100 days to go: Five key questions ahead of the Cricket World Cup

Tuesday marks 100 days until the Cricket World Cup gets under way when hosts England face South Africa at the Oval.

Starting with that opening clash on May 30, the world's 10 best ODI sides will battle it out over a round-robin phase, from which the strongest four teams will progress to the semi-finals prior to the decider at Lord's on July 14.

Of the nations involved, only half have tasted glory in the ICC's 50-over showpiece, while four of the last five tournaments have been won by Australia.

But the defending champions will not start as favourites this time around - that questionable honour will instead be bestowed on the home side - while Australia will have to cope with the distractions involved in welcoming back two of their best players from ball-tampering suspensions.

How will the holders cope? That question is one of the five major unknowns ahead of the action kicking off in 100 days' time...

 

Baggy Greens to struggle with Smith-Warner baggage?

Australian cricket was rocked last year when captain Steve Smith, his right-hand man David Warner and opening batsman Cameron Bancroft were all banned for their part in the Newlands ball-tampering scandal. Smith and Warner's suspensions are due to expire in March, two months before their first World Cup warm-up fixture against England at the Rose Bowl. As two of the world's finest players, it seems inconceivable that Australia would not select the pair, who will expect a hostile reception from the home crowd but have been around long enough to be able to block out any abuse from the stands. But will the predictable media brouhaha and constant questions surrounding their return become too great a hindrance?

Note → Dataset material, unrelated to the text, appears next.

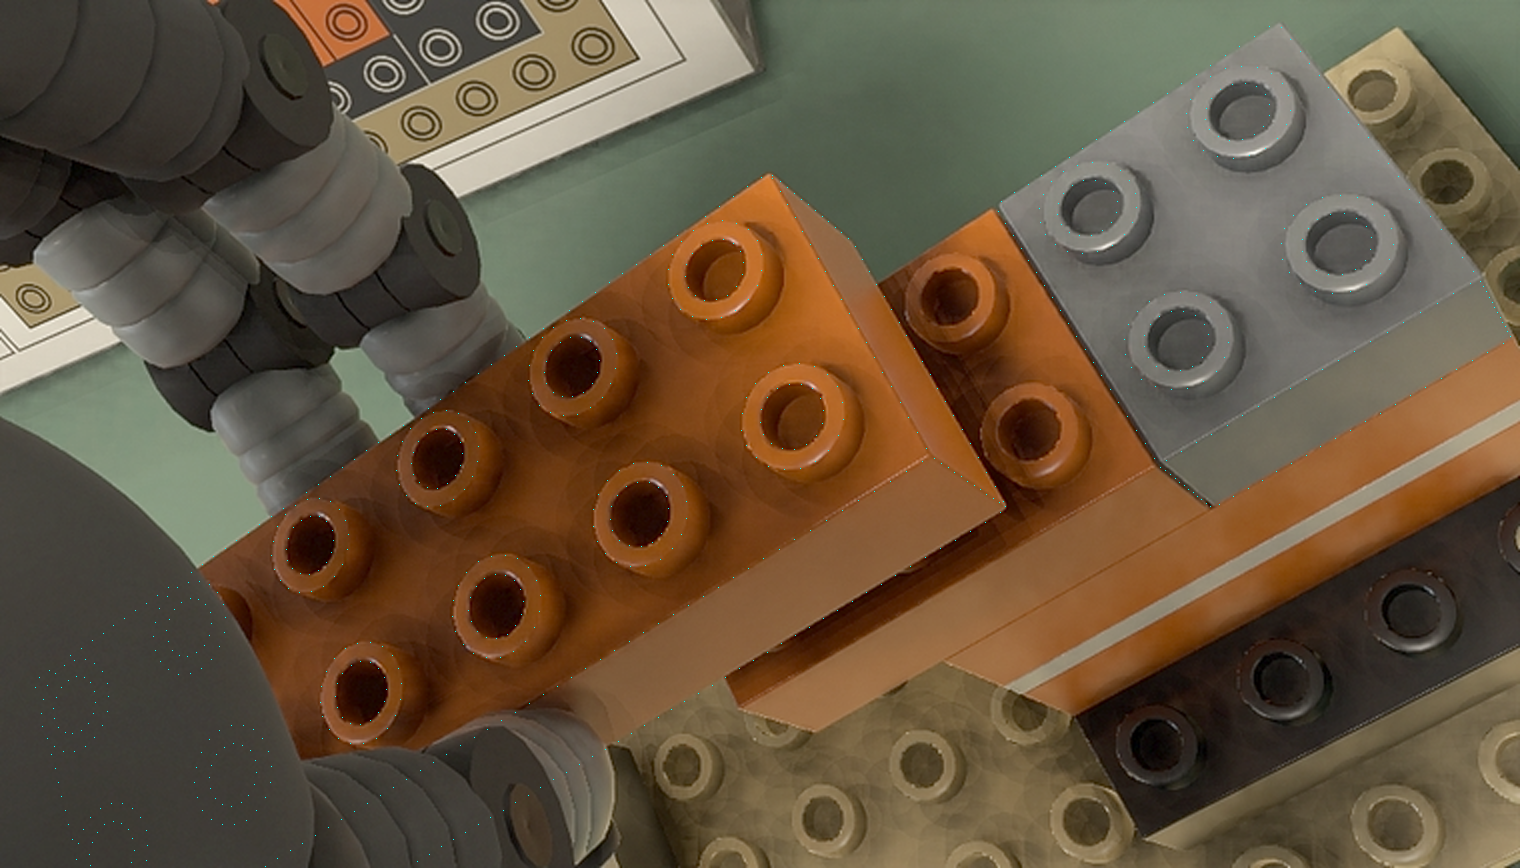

Which Pakistan will turn up?

A global 50-over tournament in England should hold fond memories for Pakistan, who overcame fierce rivals India in the Champions Trophy final at the Oval two years ago. That 180-run hammering came just a fortnight after India had inflicted a 124-run thrashing during the group phase. And that, in a nutshell, is the Pakistan cricket team. They veer from the sublime to the ridiculous on a regular basis, proving consistently capable of looking unbeatable one day to utterly incompetent the next. The likes of Mohammad Amir and Hasan Ali can be devastating with the ball while Fakhar Zaman and Babar Azam are explosive at the top of the order, but bet on Pakistan at your peril. They could go all the way. They could crash out in a series of batting collapses in the round-robin stage. The one guarantee is that it will not be dull.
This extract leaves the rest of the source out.